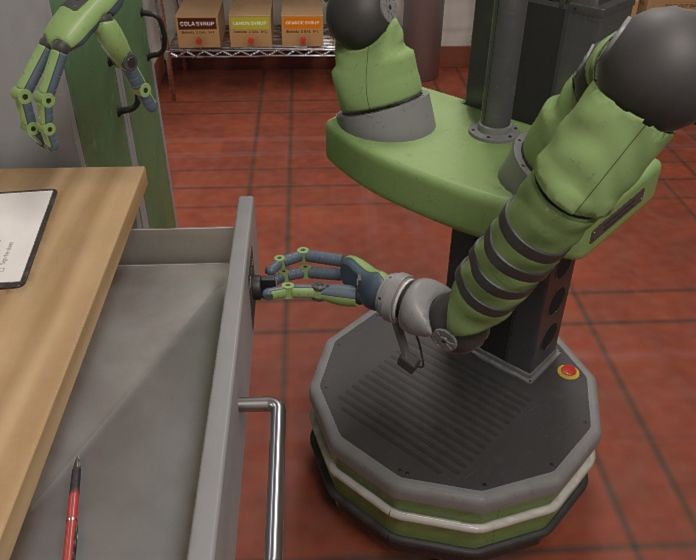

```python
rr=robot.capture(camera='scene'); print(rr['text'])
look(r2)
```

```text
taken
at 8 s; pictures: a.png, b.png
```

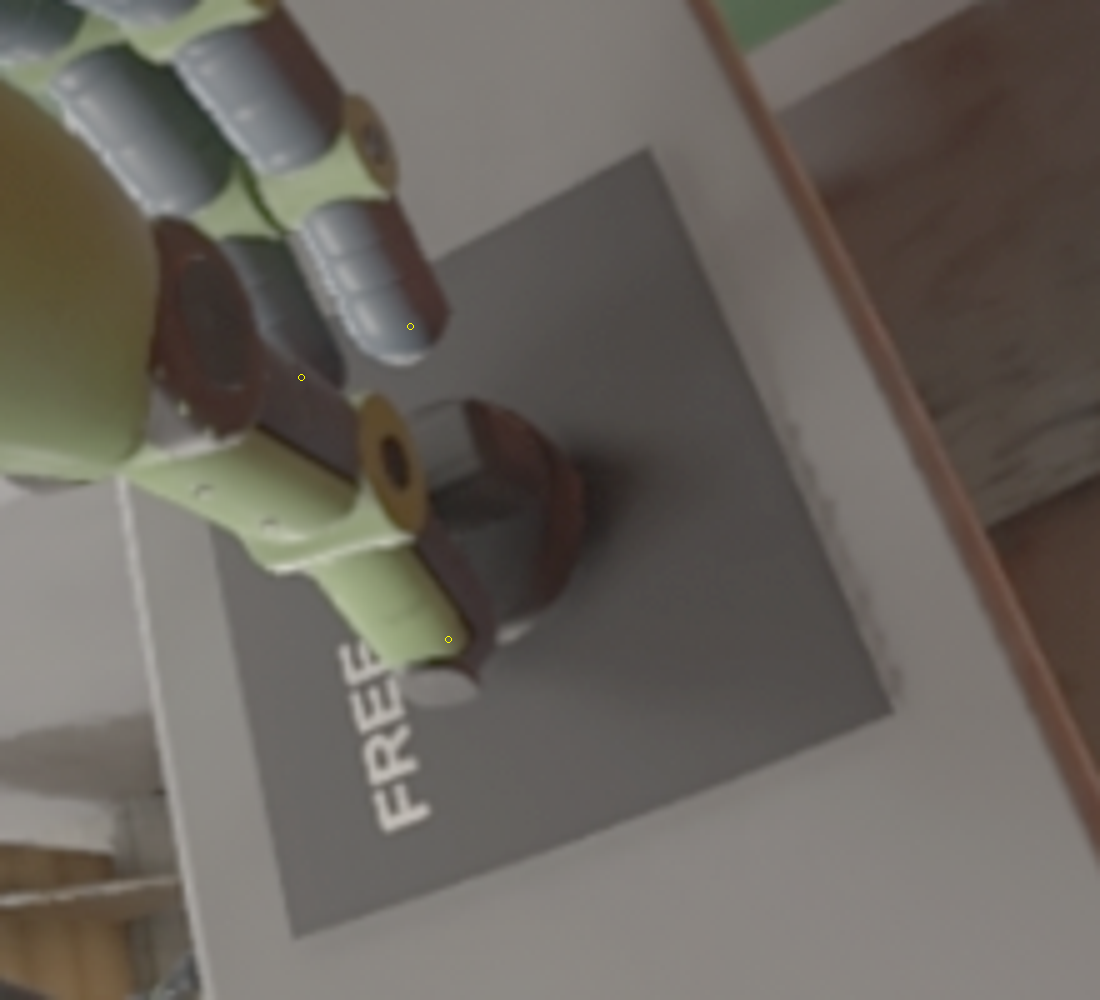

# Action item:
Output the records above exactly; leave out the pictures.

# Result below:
```python
rr=robot.capture(camera='scene'); print(rr['text'])
look(r2)
```

```text
taken
at 8 s; pictures: a.png, b.png
```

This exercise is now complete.